Anyhow, the opening sequences is not only the best one in the series it is also the best part of this 1986 installment in the series. Remember, this is a world in which Bobby Ewing shows up in a shower in "Dallas" a year after he died, so it is hard to fault the producers of this film for resurrecting Jason for another festival of slicing and dicing. Besides, you can see Tommy's insane need to make sure Jason is dead as an acceptable enough rationale to justify the mistake of digging up the corpse and a nameless evil being responsible for his reanimation is as good of an explanation for what motivates our killer zombie as anything else (Okay, so the best explanation is that Paramount wanted to make more money on this franchise since clearly they have the formula down pat by this point).

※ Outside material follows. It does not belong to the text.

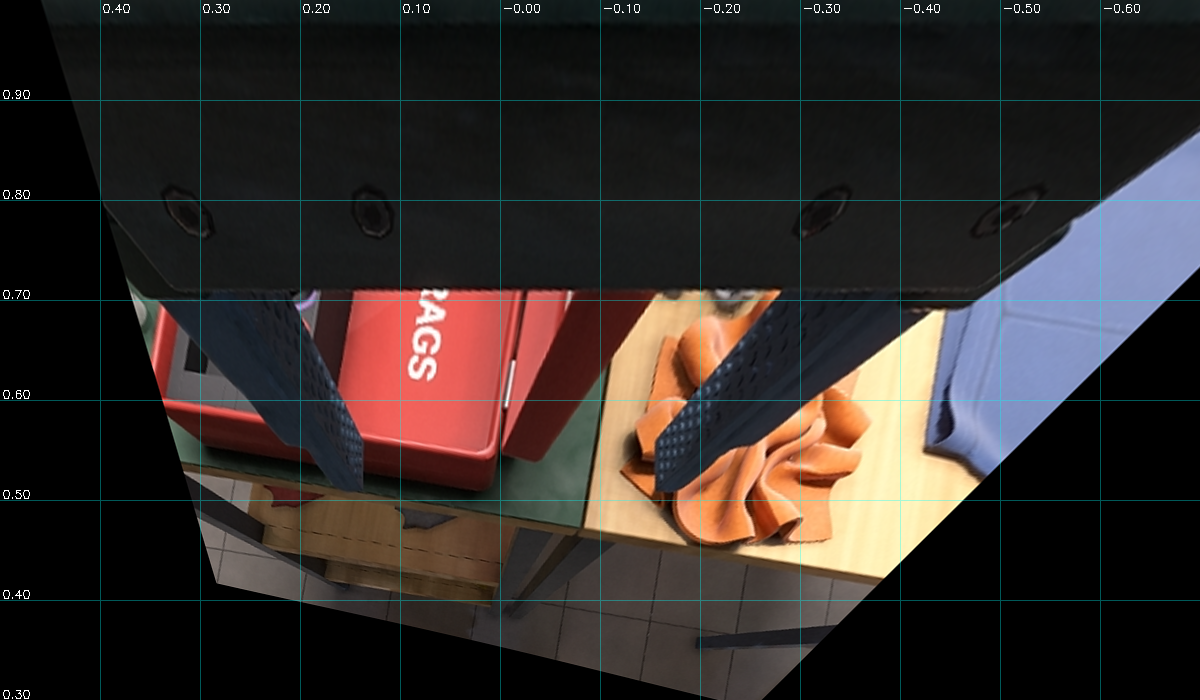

But after the sizzling opening to get Jason back in the ballgame we are back to the standard routine of see the obnoxious teenager, kill the obnoxious teenager, until the final credits role and Alice Cooper belts out "The Man Behind the Mask." None of the killings stand out and the same can be said for the actors and actresses making up Jason's buffet. I do not ascribe to the insult being added to injury in "Jason Lives" because you have Arnold Horshack from "Welcome Back Kotter" but no gratuitous nudity for the simple reason that splatter flicks have to be judged by the creativity and/or gore of the deaths ("Final Destination" was the last movie that impressed me in that regard). By episode six in the "Friday the 13th" series you just do not get beyond the feeling you have seen it all before. I swear that you could mix and match the murders in these movies and most viewers would not be able to tell the difference. The bottom line is that "Friday the 13th, Part VI: Jason Lives" is an average entry in the series at best and the value of that assessment is totally dependent on how much you like the series overall.
Rating: Summary: part 6 Review: a few horny teenagers go out to crystal lake and jason hacks them up.sound familiar?later in the series theres a telekinetic chick,ny,hell,space,andfreddy.this was the last bloodbath entirely in or around crystal lake.its good in the set about average id say.the chick is a sherriffs daughter,so you know shes sexy.the only message i can think of is stay the hell away from crystal lake and get a damn room!